I am definitely in agreement with option #2 – I believe I can do better investing in my own business than the 6% interest rate on my student loan. Interesting points of view, thanks for sharing.
Linda, thanks for commenting. That is an interesting twist I hadn’t thought of…if you own your own business. In your situation with owning your own business it definitely becomes an interesting question as to whether or not to pay only the minimum and pour money into your business anticipating a higher return.

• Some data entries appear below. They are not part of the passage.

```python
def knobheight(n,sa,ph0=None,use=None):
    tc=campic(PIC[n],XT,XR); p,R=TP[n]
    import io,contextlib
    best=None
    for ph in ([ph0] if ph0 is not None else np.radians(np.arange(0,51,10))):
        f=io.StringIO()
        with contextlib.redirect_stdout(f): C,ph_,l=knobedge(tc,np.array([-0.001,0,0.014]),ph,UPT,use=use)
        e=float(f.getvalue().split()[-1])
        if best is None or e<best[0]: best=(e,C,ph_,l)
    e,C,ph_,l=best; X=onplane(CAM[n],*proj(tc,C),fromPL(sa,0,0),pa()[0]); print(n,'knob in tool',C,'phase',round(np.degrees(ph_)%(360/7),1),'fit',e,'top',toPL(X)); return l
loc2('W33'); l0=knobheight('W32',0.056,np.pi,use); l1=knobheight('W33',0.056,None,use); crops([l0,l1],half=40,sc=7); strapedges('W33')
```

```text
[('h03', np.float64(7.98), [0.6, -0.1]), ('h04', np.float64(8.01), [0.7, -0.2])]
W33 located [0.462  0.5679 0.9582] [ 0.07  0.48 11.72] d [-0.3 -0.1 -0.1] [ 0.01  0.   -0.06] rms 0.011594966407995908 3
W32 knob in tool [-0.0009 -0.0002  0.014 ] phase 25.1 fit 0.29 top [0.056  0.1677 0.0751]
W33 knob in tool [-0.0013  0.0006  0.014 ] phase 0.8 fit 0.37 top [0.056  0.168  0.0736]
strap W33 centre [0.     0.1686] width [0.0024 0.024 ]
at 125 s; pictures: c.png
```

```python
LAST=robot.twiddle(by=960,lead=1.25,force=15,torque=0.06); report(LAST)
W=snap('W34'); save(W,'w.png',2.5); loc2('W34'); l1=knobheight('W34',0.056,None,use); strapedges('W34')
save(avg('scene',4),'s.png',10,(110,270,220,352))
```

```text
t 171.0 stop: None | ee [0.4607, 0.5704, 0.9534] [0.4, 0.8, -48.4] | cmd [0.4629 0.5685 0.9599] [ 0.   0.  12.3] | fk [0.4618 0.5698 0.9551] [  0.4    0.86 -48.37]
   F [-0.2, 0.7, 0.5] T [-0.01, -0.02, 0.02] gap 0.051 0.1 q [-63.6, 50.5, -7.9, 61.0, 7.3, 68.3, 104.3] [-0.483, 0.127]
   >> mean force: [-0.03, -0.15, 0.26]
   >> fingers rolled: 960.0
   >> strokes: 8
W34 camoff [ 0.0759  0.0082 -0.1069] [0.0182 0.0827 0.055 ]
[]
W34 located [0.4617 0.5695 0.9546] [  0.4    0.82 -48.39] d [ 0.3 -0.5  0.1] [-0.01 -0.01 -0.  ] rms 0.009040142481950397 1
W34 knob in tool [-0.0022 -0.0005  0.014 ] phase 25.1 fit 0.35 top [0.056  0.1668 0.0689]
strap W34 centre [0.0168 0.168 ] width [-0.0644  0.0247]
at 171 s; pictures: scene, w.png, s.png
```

I did option 3 – back in the day. I would have preferred option 1, but the income just want there for it to be a reasonable choice. I new I had to start saving in my early twenties inorder to take advantage of compounding interest.
Thanks for the comment, yah getting compound interest working for you as soon as possible once you are out of school is great.
Thanks for including my point of view. I think it really comes down to two things: 1) Interest rate on the loan 2) Inflation rate (over the course of the loan, not just RIGHT NOW). If inflation ends up being much smaller than expected, or decreases, you can always just throw all the savings at it if you are psychologically sick of having the student loan. I don’t understand why people with low interest rates want to pay off their loans asap, though. Makes no financial sense.
Cool! Glad you found my article helpful 🙂 The more info we can put out there to help people, the better! Have a great week over there.
Thanks for the comment, and great article!
I went with option #1 with my $22,000 in student loan debt. I just couldn’t imagine it sticking around any longer than it had to… and now we’re able to do our round the world trip as we’re debt free and have money saved 🙂
Congrats Dan on paying off your loans and enjoy your impressive trips!